Hele ruhsal travmaların yaşam boyu, hatta kuşaklar boyu kalıcı travmasının izlerini / acısını silmeye asla yetmeyecektir.

Özellikle siyaseti, her şey bir yana VİCDANİ – İNSANİ SORUMLULUĞUNU anımsamaya özellikle çağırıyoruz.

Volkan’ın Taksim’e gitme gerekçesini bir kez daha anımsayalım :

  • İnsanlara yapılan canımızı yaktı..

Sevgi, saygı ve acı ile.
19.6.13, Ankara

Dr. Ahmet SALTIK
www.ahmetsaltik.net

===============================

İnsanlara yapılan canımızı yaktı

Volkan Kesanbilici

Gozunu_yitiren_Volkan_Kesanbilici

 

 

 

 

– Cuma gecesi Tarlabaşı Bulvarı’nda bir grubun içindeydim. Gezi Parkı’nda kalan insanların durumunu merak ediyorduk. Bütün gün internetten takip etmiştik zaten.

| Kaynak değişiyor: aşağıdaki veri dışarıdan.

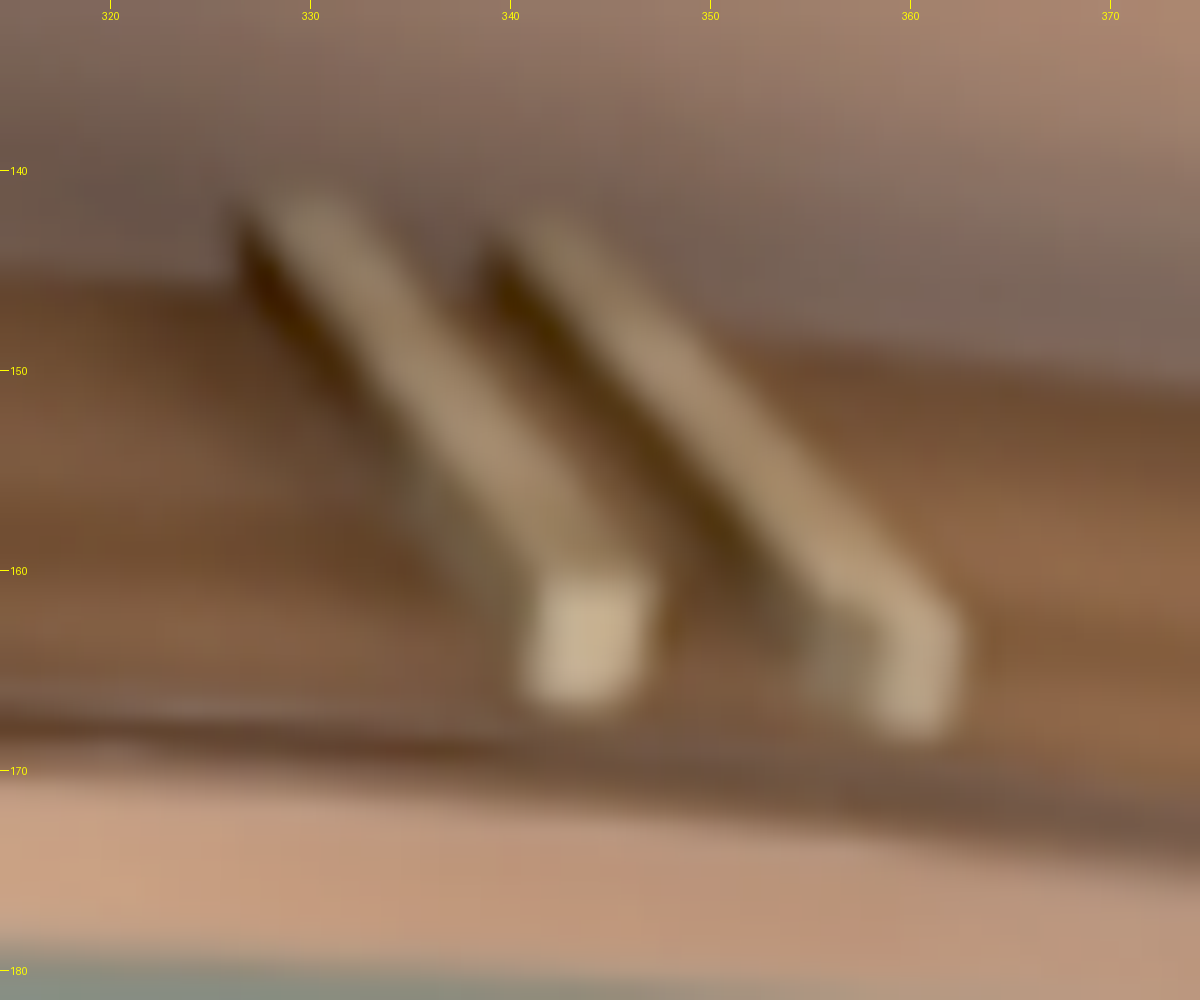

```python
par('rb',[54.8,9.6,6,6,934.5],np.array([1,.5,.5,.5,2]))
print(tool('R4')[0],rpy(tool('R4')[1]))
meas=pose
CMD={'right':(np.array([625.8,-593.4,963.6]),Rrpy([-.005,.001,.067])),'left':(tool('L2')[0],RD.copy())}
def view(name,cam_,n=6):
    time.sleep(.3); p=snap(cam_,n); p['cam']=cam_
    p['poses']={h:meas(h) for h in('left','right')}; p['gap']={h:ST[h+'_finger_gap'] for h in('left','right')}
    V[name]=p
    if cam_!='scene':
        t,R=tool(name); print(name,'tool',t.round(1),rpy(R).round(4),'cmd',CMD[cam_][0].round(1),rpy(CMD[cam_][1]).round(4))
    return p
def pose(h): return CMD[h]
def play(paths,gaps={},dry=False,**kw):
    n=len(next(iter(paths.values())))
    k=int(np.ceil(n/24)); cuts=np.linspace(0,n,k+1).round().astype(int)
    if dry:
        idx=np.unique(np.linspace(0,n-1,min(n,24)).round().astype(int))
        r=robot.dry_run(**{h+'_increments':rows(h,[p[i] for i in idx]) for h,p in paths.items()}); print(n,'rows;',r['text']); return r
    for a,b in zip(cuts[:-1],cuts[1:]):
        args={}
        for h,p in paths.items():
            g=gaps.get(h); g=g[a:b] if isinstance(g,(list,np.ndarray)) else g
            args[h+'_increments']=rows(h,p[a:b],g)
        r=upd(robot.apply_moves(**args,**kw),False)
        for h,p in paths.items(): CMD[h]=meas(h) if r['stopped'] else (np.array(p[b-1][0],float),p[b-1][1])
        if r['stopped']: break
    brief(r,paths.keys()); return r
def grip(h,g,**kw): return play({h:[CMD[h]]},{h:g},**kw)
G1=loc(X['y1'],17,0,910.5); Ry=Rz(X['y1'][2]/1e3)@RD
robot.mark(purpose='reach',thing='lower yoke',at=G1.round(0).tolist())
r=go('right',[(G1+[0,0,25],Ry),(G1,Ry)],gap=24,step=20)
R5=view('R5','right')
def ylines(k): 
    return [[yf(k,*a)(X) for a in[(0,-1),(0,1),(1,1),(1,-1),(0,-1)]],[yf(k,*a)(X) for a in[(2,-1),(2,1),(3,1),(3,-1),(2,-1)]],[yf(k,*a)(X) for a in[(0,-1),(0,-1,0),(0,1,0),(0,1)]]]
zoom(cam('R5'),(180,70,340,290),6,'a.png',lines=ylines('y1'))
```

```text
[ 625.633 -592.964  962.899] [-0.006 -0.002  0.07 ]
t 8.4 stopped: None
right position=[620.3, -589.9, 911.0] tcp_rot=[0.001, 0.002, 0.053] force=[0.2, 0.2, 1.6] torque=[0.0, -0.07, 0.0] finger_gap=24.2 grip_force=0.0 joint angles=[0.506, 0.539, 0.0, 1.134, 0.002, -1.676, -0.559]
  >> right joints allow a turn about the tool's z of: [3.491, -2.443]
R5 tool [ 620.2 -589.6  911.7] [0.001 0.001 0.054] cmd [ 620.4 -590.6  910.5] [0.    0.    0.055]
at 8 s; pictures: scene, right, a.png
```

Sokakta sürekli gaz bombası vardı.

Polis müdahalesi uzun süre devam etti. Saat 00.00’yi geçmişti sanırım.

  • Bir anda gözüme bir şey isabet etti.
    O anda anlamadık ama sonradan hastanede anlaşıldı ki plastik mermiymiş.

– Önce gönüllü doktorların bulunduğu bölgeye gittik. Taksim İlk Yardım’a yönlendirdiler, oraya ulaşmak da zor oldu. İlk müdahale orada yapıldı.
İçeride mermi olduğu anlaşıldı. Çapa’ya gittik, ama orada sabaha kadar göz ameliyatı yapılamıyormuş. Okmeydanı Hastanesi’ne gittik, orada da müdahale edilemedi.
Tekrar Çapa’ya döndük, henüz ameliyat olamadım. Kanama devam ettiği için
hâlâ müdahale edilemiyor. Artık riskli olmasına karşın müdahale etmeleri gerektiğini söylediler, ameliyat olacağım.

Gözümde görme yetisini kaybetti.

Gözün iyileşme sürecinden sonra her şey belli olacak, açıkçası doktorlar pek birşey söyleyemiyor.

– Gezi Parkı’ndaki insanlara yapılan müdahale canımızı yaktığı için Taksim’deydim.

Çapulcu denilen insanların düzenle ilgili bir sıkıntıları vardı.

Şimdi toplumun iki kesimi tepkisini birbirine yönlendirecek bir duruma geldi.
Gerçi çapulcular kimseyi rahatsız etmedi.

– Adli mercilerde hakkımı mutlaka arayacağım. Adli raporum var.
Hastanede o da sıkıntı yarattı. Raporum bir bekçi tarafından alındı.
Son anda fark ettik. Sivil bir komiserdi galiba. Okmeydanı Hastanesi Acil Şefi’ni
sorgular bir hali vardı. Sümen altı edilmekten son anda kurtardık raporu.